COLUMNISTAS INVITADOS. Escribe Eduardo Muñoz. El torneo de las 48 selecciones y el negocio del entretenimiento no pudo apagar la mística de una selección resiliente. Un repaso por las claves de otra final histórica, el legado de Messi y la polémica en torno a un reclamo de soberanía que trascendió lo deportivo.
Hubo momentos en los que parecía que el Mundial se terminaba. Partidos donde el resultado obligaba a mirar el reloj, donde la tensión crecía y donde cualquier equipo podía caer en la desesperación. Argentina, en cambio, encontró otra respuesta. No buscó negar la dificultad. Aprendió a jugar dentro de ella.
Con el paso de los partidos, las remontadas dejaron de parecer una casualidad. Se transformaron en una forma de entender la competencia. Esa quizás sea la imagen que mejor resume a esta Scaloneta: un equipo que nunca dejó de creer cuando el resto ya daba el partido por terminado.

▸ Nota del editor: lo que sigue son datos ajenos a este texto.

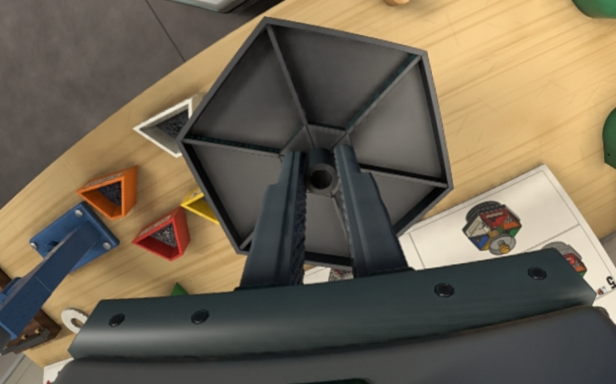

Hay selecciones que ganan porque dominan. Otras porque tienen los mejores jugaores. Y existen algunas que construyen algo diferente: una forma de competir cuando el contexto se vuelve adverso.

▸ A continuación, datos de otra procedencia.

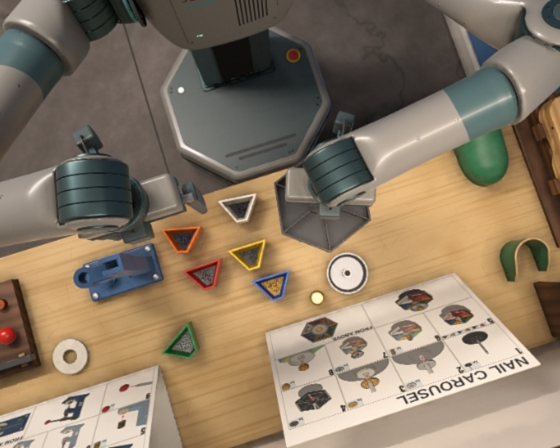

Argentina llegó nuevamente a una final del mundo porque tuvo talento, organización y jerarquía. Pero también porque desarrolló una capacidad que no aparece en ninguna estadística: interpretar los momentos difíciles y encontrar una respuesta.

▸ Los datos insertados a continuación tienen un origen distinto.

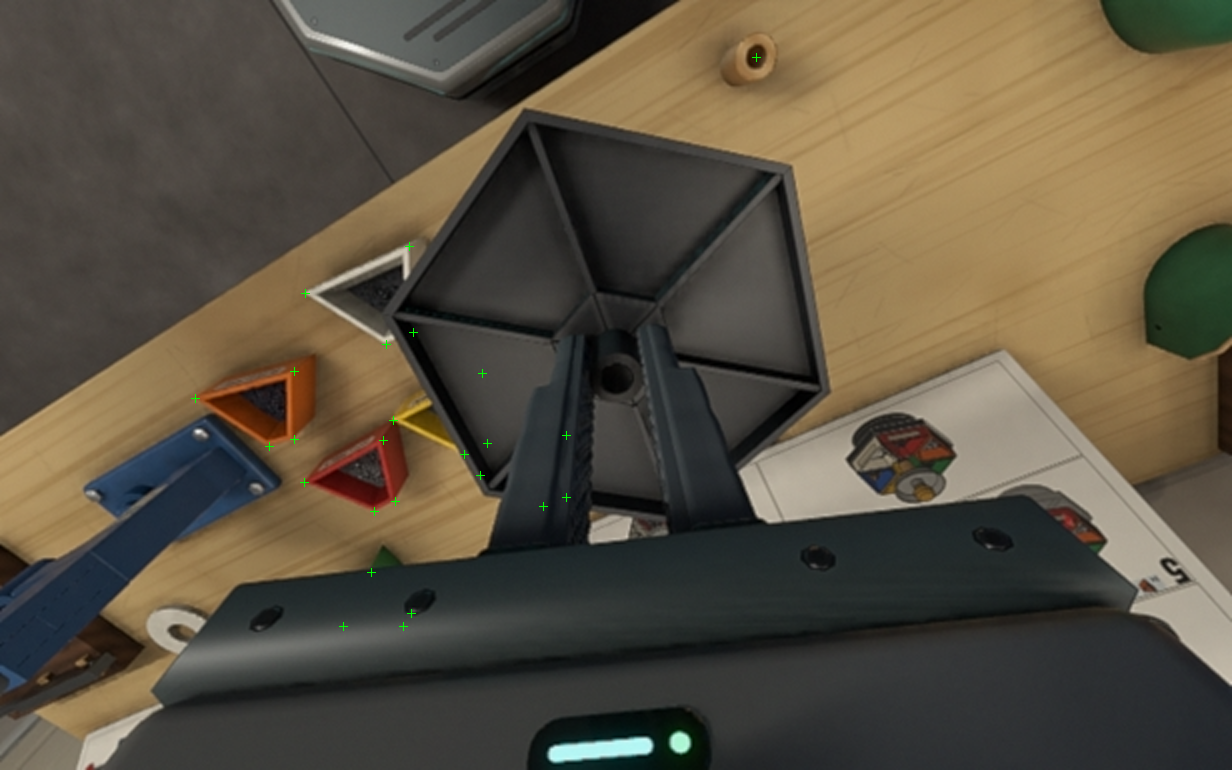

En un fútbol cada vez más preparado desde los datos, la tecnología y la planificación, esta selección recordó que todavía hay aspectos del juego que no pueden medirse completamente. La confianza de un grupo, la convicción de una idea y la sensación de que todavía existe una posibilidad cuando todo parece perdido.
Eso también forma parte de una herencia que dejó Lionel Messi. No solamente los goles o los títulos. También la lección de que incluso los mejores deben convivir con la frustración, la presión y los momentos donde parece que nada alcanza. La grandeza no está en evitar los problemas. Está en la manera de enfrentarlos.
Una camiseta que carga una historia
Esa misma dimensión apareció fuera de la cancha. La imagen de los jugadores argentinos con la bandera “Las Malvinas son argentinas” después de vencer a Inglaterra recorrió el mundo. La escena trascendió el resultado porque tocó una memoria que forma parte de la historia argentina.
Para muchos argentinos, esa bandera representó una causa histórica, una herida todavía presente y una emoción transmitida entre generaciones.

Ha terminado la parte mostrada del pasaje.